Julia explotó cuando su sobrinito de ocho años le preguntó:

--Tita, ¿y tú por qué no te has casado ni has tenido niños?

--Julito, porque los que se casan y tienen hijos lo hacen porque no tienen nada mejor a lo que aspirar en la vida.

Orient Express

Subí, en mi vida, unas catorce veces en el Orient Express, siempre por motivos de trabajo. Por entonces yo tendría unos treinta años y era delegado para Europa del Este de una promotora inmobiliaria con sede social en Madrid.
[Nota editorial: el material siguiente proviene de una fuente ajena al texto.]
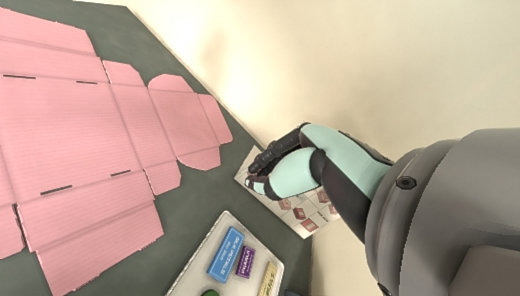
La primera vez que la vi no le di importancia. Era una mujer madura pero bella, estilizada, pero como tantas de raza eslava que yo acostumbraba a ver todos los días. Sí me llamó la atención que leyera un periódico viejo, tanto que ya parecía un papiro amarillento que iba a disolver en instantes.

El tren de las 12.15 partió y ella estaba a mi vera. Me dormí, me desperté, llegué a mi destino.
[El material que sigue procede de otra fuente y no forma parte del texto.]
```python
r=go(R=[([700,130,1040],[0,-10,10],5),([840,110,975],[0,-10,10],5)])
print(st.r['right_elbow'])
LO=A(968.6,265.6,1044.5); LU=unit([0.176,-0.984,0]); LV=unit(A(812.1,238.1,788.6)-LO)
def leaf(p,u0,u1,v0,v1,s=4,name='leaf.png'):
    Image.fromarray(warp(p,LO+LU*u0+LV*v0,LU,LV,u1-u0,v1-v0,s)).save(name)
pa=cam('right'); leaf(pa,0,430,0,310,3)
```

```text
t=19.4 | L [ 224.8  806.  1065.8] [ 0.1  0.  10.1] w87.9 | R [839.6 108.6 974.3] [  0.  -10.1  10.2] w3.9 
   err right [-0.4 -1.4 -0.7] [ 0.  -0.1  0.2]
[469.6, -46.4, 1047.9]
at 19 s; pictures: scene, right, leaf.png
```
La segunda vez que la vi no estaba en mi compartimento. Se cruzó conmigo cuando ella venía de la cafetería y yo iba. Recuerdo que iba vestida igual que la primera vez: un sueter azul y falda también azul. Muy sencilla, y el periódico tenía el mismo aspecto demacrado de la otra ocasión.

La tercera vez la encontré en la estación. Leía un diario fechazo en Moscú el 12 de enero de 1994. Es lo único que pude entender, pues todo lo demás estaba en cirílico. Me pareció que se absorbía mucho en la lectura.

Aunque no creía en esas cosas, pensé que era un fantasma y que no podía ser de otro modo. La vi cientos de veces en mis viajes. Un día se acercó a mi compartimento y me pidió que le ayudara a colocar su maleta en un armario. Tras superar el susto, aproveché la ocasión:

--Ese periódico (estaba encima de su cama), ¿es muy viejo, no?

--Sí, es un recuerdo.

--¿Un recuerdo?

--Sí.

No quiso hablar más, y por unos minutos creí que jamás iba a conocer su misterio. Pero creo que le inspiré confianza. Me mostró una esquela en la página 58. Estaba en cirílico.

--Es la esquela de Petrov, mi ex marido.

No dijo nada más y yo tampoco quise preguntar.

Entendí que a esa mujer se le había parado el reloj un mes de enero de 1994 y que viajaba para huir del presente y del futuro. Quizá pidiera billetes hacia el pasado cada día, en la ventanilla.